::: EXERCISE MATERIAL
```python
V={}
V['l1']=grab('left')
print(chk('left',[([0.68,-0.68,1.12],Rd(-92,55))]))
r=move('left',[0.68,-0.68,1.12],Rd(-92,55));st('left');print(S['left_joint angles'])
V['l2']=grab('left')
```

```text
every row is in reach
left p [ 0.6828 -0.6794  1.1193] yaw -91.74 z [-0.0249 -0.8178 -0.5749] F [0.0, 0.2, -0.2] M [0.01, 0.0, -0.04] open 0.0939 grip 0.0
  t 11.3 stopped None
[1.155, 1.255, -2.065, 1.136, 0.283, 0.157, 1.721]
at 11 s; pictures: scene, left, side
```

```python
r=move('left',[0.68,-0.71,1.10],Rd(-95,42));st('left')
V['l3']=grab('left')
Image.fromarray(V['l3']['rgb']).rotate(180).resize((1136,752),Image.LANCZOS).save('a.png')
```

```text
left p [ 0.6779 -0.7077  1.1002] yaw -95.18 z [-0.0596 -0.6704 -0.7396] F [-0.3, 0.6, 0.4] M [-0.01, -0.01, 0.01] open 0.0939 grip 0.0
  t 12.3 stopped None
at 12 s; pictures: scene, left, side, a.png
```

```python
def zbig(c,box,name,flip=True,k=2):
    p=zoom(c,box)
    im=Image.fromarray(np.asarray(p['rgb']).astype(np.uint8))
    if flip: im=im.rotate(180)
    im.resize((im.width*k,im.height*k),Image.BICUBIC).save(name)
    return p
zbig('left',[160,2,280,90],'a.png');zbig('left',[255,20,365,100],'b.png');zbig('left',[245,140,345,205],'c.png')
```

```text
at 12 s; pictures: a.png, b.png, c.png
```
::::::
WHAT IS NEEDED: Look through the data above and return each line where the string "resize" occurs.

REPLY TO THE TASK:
Image.fromarray(V['l3']['rgb']).rotate(180).resize((1136,752),Image.LANCZOS).save('a.png')
    im.resize((im.width*k,im.height*k),Image.BICUBIC).save(name)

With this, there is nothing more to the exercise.